MADISON, Wis. – Attorney General Josh Kaul today called on U.S. Attorney General William Barr to reverse his abrupt change to a 40-year-old U.S. Department of Justice policy that until this week had kept the department from interfering with election results. In a letter today to Attorney General Barr, Attorney General Kaul and a coalition of 23 total attorneys general voiced their “strong objection” to this policy reversal, which they said could “erode the public’s confidence in the election,” and called on him to “reverse your decision promptly.”

 

“This troubling last-minute policy change, which caused the director of the Election Crimes Branch of the U.S. Department of Justice to resign from his supervisory role, is wrong. For no apparent reason other than to indulge the outgoing president’s baseless attacks on the integrity of the election, AG Barr has further undermined USDOJ’s independence,” said Attorney General Kaul.

 

The American people have voted in record numbers in a safe and secure election and have clearly chosen a new president. Despite this, Attorney General Barr issued a new directive on November 9 that U.S. attorneys may now pursue allegations of voter fraud without adhering to long-established, important guardrails.

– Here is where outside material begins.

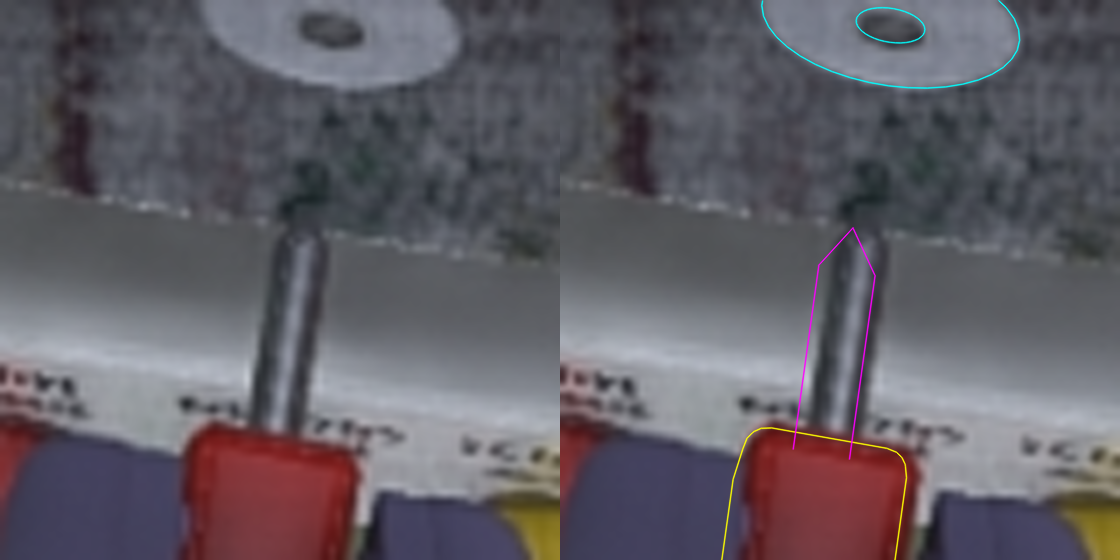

Until now, the Department of Justice has recognized that the principal responsibility for overseeing elections lies with states and has “taken care to avoid affecting the outcome of elections or even the perception of political intrusion in the electoral process,” Attorney General Kaul and the coalition wrote.

 

Joining Attorney General Kaul in signing the letter are the attorneys general of California, Colorado, Connecticut, Delaware, the District of Columbia, Hawaii, Illinois, Iowa, Maine, Maryland, Massachusetts, Michigan, Minnesota, Nevada, New Jersey, New Mexico, New York, Oregon, Rhode Island, Vermont, Virginia, and Washington.

 

Read the letter.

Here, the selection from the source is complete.